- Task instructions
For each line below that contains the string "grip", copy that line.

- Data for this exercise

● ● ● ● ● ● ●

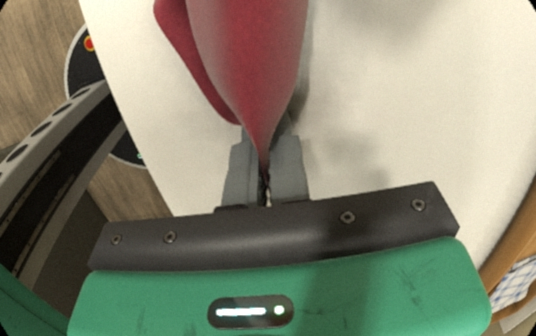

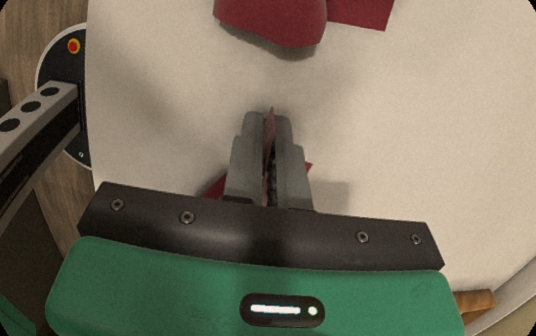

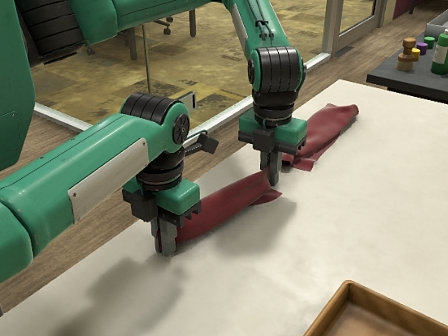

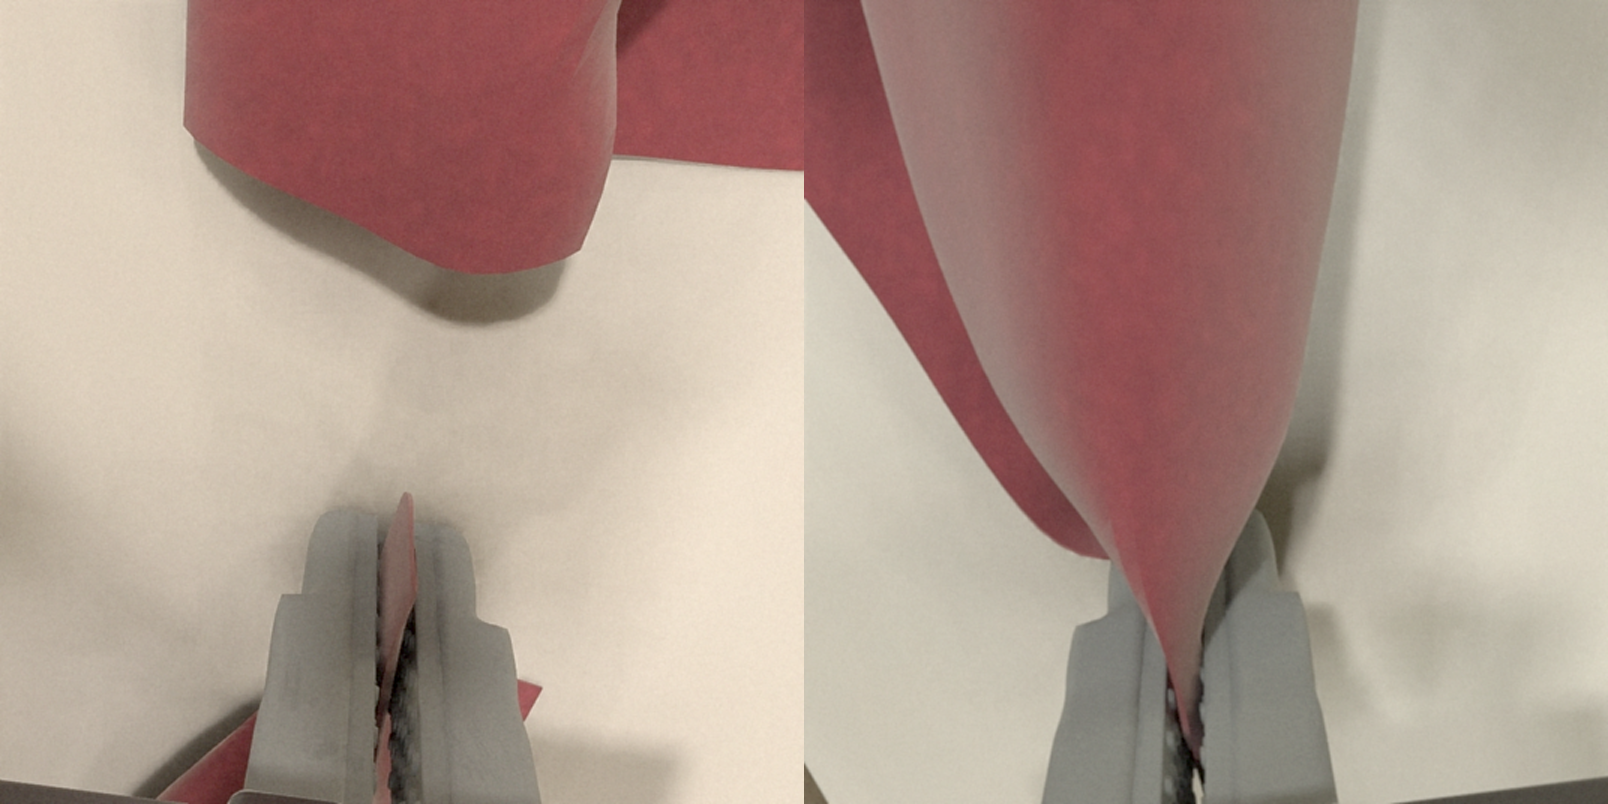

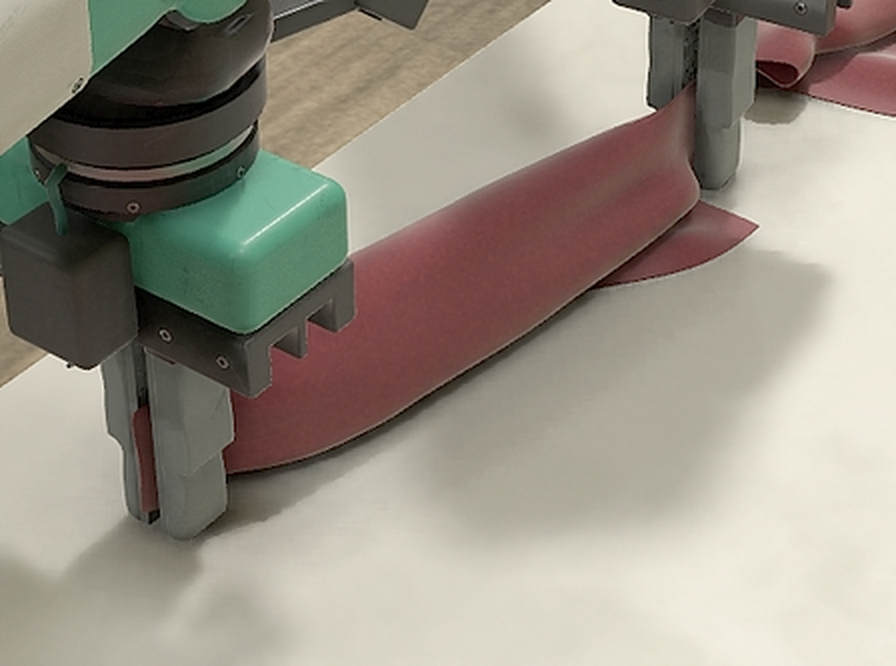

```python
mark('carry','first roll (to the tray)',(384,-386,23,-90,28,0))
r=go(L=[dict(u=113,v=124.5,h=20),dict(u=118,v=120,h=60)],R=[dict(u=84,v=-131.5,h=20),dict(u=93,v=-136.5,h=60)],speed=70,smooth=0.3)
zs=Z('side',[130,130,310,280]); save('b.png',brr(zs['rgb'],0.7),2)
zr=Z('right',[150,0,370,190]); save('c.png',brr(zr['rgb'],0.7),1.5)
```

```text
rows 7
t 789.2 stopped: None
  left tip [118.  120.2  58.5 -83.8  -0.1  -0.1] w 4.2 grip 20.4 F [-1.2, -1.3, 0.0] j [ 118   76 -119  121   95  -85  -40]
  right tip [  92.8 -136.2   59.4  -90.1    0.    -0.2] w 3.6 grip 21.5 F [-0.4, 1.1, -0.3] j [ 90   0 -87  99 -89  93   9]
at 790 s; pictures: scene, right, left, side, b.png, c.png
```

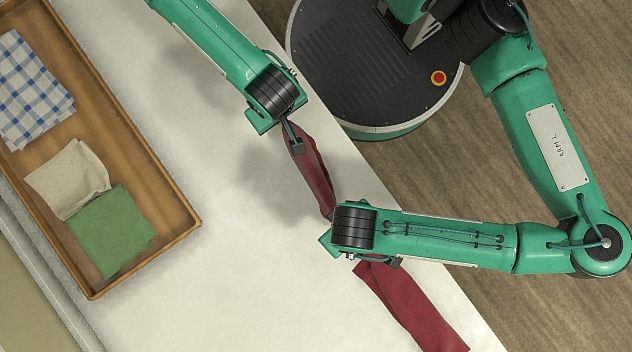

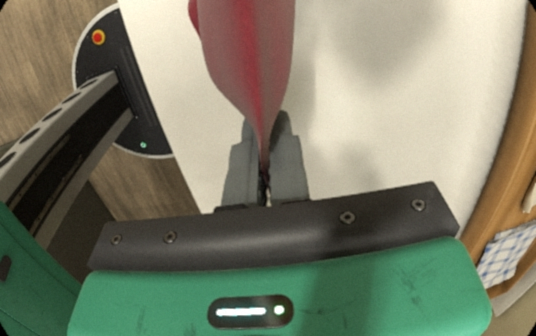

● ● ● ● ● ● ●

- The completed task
  left tip [118.  120.2  58.5 -83.8  -0.1  -0.1] w 4.2 grip 20.4 F [-1.2, -1.3, 0.0] j [ 118   76 -119  121   95  -85  -40]
  right tip [  92.8 -136.2   59.4  -90.1    0.    -0.2] w 3.6 grip 21.5 F [-0.4, 1.1, -0.3] j [ 90   0 -87  99 -89  93   9]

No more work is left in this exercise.